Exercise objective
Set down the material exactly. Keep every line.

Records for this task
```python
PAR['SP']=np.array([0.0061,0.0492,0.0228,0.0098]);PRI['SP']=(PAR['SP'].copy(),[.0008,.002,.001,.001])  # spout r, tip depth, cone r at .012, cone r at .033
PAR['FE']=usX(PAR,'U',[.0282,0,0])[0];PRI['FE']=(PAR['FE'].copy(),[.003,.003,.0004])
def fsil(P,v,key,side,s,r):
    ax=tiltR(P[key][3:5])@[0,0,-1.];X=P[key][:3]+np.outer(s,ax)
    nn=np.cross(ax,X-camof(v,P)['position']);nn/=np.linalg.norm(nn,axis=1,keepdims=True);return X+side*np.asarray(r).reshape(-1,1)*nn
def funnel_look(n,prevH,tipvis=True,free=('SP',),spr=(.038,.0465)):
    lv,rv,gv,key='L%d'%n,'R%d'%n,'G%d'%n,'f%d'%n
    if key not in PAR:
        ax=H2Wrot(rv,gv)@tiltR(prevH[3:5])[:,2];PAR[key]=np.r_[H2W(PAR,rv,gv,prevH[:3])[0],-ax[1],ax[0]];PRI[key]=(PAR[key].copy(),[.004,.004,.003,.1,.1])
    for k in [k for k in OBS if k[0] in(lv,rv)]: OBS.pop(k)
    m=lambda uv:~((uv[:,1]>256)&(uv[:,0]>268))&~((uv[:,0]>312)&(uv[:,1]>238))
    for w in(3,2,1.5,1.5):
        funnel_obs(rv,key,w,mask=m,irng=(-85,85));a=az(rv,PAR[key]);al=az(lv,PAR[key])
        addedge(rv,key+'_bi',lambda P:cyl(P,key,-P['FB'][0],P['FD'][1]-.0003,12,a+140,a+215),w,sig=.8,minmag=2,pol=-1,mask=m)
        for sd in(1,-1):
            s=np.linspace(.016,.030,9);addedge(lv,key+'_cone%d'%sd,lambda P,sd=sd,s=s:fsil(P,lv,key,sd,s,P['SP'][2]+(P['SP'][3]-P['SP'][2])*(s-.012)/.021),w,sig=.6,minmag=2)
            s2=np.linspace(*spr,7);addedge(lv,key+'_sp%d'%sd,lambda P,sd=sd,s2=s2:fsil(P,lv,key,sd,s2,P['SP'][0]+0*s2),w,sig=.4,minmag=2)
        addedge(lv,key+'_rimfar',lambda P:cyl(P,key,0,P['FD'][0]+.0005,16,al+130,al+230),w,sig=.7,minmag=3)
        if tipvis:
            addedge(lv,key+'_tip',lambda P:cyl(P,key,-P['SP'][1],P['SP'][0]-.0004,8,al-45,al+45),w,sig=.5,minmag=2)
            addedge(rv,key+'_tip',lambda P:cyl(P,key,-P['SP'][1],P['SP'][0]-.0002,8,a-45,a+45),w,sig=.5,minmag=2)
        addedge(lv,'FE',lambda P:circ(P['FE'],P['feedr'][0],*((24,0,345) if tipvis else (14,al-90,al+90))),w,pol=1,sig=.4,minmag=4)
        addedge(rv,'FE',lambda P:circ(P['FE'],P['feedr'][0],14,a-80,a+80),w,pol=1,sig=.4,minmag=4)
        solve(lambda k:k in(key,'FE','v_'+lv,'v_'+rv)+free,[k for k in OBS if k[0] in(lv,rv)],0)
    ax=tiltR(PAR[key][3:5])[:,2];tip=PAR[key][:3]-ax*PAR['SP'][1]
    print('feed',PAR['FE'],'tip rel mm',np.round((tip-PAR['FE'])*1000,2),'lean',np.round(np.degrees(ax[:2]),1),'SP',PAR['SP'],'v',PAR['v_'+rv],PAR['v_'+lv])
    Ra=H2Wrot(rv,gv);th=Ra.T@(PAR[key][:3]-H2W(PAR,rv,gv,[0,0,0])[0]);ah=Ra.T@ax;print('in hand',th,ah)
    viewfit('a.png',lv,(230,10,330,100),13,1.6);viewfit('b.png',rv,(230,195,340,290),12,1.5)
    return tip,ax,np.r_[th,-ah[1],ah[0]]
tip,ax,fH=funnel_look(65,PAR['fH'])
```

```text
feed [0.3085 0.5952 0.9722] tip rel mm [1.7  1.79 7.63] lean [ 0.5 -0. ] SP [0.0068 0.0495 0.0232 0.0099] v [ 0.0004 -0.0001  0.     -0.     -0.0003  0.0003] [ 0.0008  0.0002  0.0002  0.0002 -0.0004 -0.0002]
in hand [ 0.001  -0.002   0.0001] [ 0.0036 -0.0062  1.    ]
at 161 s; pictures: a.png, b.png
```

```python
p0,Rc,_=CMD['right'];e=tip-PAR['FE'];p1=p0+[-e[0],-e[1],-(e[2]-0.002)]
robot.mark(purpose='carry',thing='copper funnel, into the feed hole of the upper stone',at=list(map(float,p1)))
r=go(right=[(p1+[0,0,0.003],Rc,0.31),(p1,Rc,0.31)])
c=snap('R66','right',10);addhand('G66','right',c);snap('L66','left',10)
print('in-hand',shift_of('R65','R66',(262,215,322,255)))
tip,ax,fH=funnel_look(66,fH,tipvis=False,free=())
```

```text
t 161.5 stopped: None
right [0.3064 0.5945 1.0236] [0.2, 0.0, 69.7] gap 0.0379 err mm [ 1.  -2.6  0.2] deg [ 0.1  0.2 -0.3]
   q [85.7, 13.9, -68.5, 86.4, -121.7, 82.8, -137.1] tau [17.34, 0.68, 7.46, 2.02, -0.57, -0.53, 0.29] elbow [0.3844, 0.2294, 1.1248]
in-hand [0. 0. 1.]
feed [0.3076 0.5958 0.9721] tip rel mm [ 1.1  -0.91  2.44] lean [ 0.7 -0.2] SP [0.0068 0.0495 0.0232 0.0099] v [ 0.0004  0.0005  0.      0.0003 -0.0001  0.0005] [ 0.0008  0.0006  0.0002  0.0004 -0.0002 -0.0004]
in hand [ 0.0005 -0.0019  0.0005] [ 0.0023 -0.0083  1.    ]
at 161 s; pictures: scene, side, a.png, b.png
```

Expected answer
```python
PAR['SP']=np.array([0.0061,0.0492,0.0228,0.0098]);PRI['SP']=(PAR['SP'].copy(),[.0008,.002,.001,.001])  # spout r, tip depth, cone r at .012, cone r at .033
PAR['FE']=usX(PAR,'U',[.0282,0,0])[0];PRI['FE']=(PAR['FE'].copy(),[.003,.003,.0004])
def fsil(P,v,key,side,s,r):
    ax=tiltR(P[key][3:5])@[0,0,-1.];X=P[key][:3]+np.outer(s,ax)
    nn=np.cross(ax,X-camof(v,P)['position']);nn/=np.linalg.norm(nn,axis=1,keepdims=True);return X+side*np.asarray(r).reshape(-1,1)*nn
def funnel_look(n,prevH,tipvis=True,free=('SP',),spr=(.038,.0465)):
    lv,rv,gv,key='L%d'%n,'R%d'%n,'G%d'%n,'f%d'%n
    if key not in PAR:
        ax=H2Wrot(rv,gv)@tiltR(prevH[3:5])[:,2];PAR[key]=np.r_[H2W(PAR,rv,gv,prevH[:3])[0],-ax[1],ax[0]];PRI[key]=(PAR[key].copy(),[.004,.004,.003,.1,.1])
    for k in [k for k in OBS if k[0] in(lv,rv)]: OBS.pop(k)
    m=lambda uv:~((uv[:,1]>256)&(uv[:,0]>268))&~((uv[:,0]>312)&(uv[:,1]>238))
    for w in(3,2,1.5,1.5):
        funnel_obs(rv,key,w,mask=m,irng=(-85,85));a=az(rv,PAR[key]);al=az(lv,PAR[key])
        addedge(rv,key+'_bi',lambda P:cyl(P,key,-P['FB'][0],P['FD'][1]-.0003,12,a+140,a+215),w,sig=.8,minmag=2,pol=-1,mask=m)
        for sd in(1,-1):
            s=np.linspace(.016,.030,9);addedge(lv,key+'_cone%d'%sd,lambda P,sd=sd,s=s:fsil(P,lv,key,sd,s,P['SP'][2]+(P['SP'][3]-P['SP'][2])*(s-.012)/.021),w,sig=.6,minmag=2)
            s2=np.linspace(*spr,7);addedge(lv,key+'_sp%d'%sd,lambda P,sd=sd,s2=s2:fsil(P,lv,key,sd,s2,P['SP'][0]+0*s2),w,sig=.4,minmag=2)
        addedge(lv,key+'_rimfar',lambda P:cyl(P,key,0,P['FD'][0]+.0005,16,al+130,al+230),w,sig=.7,minmag=3)
        if tipvis:
            addedge(lv,key+'_tip',lambda P:cyl(P,key,-P['SP'][1],P['SP'][0]-.0004,8,al-45,al+45),w,sig=.5,minmag=2)
            addedge(rv,key+'_tip',lambda P:cyl(P,key,-P['SP'][1],P['SP'][0]-.0002,8,a-45,a+45),w,sig=.5,minmag=2)
        addedge(lv,'FE',lambda P:circ(P['FE'],P['feedr'][0],*((24,0,345) if tipvis else (14,al-90,al+90))),w,pol=1,sig=.4,minmag=4)
        addedge(rv,'FE',lambda P:circ(P['FE'],P['feedr'][0],14,a-80,a+80),w,pol=1,sig=.4,minmag=4)
        solve(lambda k:k in(key,'FE','v_'+lv,'v_'+rv)+free,[k for k in OBS if k[0] in(lv,rv)],0)
    ax=tiltR(PAR[key][3:5])[:,2];tip=PAR[key][:3]-ax*PAR['SP'][1]
    print('feed',PAR['FE'],'tip rel mm',np.round((tip-PAR['FE'])*1000,2),'lean',np.round(np.degrees(ax[:2]),1),'SP',PAR['SP'],'v',PAR['v_'+rv],PAR['v_'+lv])
    Ra=H2Wrot(rv,gv);th=Ra.T@(PAR[key][:3]-H2W(PAR,rv,gv,[0,0,0])[0]);ah=Ra.T@ax;print('in hand',th,ah)
    viewfit('a.png',lv,(230,10,330,100),13,1.6);viewfit('b.png',rv,(230,195,340,290),12,1.5)
    return tip,ax,np.r_[th,-ah[1],ah[0]]
tip,ax,fH=funnel_look(65,PAR['fH'])
```

```text
feed [0.3085 0.5952 0.9722] tip rel mm [1.7  1.79 7.63] lean [ 0.5 -0. ] SP [0.0068 0.0495 0.0232 0.0099] v [ 0.0004 -0.0001  0.     -0.     -0.0003  0.0003] [ 0.0008  0.0002  0.0002  0.0002 -0.0004 -0.0002]
in hand [ 0.001  -0.002   0.0001] [ 0.0036 -0.0062  1.    ]
at 161 s; pictures: a.png, b.png
```

```python
p0,Rc,_=CMD['right'];e=tip-PAR['FE'];p1=p0+[-e[0],-e[1],-(e[2]-0.002)]
robot.mark(purpose='carry',thing='copper funnel, into the feed hole of the upper stone',at=list(map(float,p1)))
r=go(right=[(p1+[0,0,0.003],Rc,0.31),(p1,Rc,0.31)])
c=snap('R66','right',10);addhand('G66','right',c);snap('L66','left',10)
print('in-hand',shift_of('R65','R66',(262,215,322,255)))
tip,ax,fH=funnel_look(66,fH,tipvis=False,free=())
```

```text
t 161.5 stopped: None
right [0.3064 0.5945 1.0236] [0.2, 0.0, 69.7] gap 0.0379 err mm [ 1.  -2.6  0.2] deg [ 0.1  0.2 -0.3]
   q [85.7, 13.9, -68.5, 86.4, -121.7, 82.8, -137.1] tau [17.34, 0.68, 7.46, 2.02, -0.57, -0.53, 0.29] elbow [0.3844, 0.2294, 1.1248]
in-hand [0. 0. 1.]
feed [0.3076 0.5958 0.9721] tip rel mm [ 1.1  -0.91  2.44] lean [ 0.7 -0.2] SP [0.0068 0.0495 0.0232 0.0099] v [ 0.0004  0.0005  0.      0.0003 -0.0001  0.0005] [ 0.0008  0.0006  0.0002  0.0004 -0.0002 -0.0004]
in hand [ 0.0005 -0.0019  0.0005] [ 0.0023 -0.0083  1.    ]
at 161 s; pictures: scene, side, a.png, b.png
```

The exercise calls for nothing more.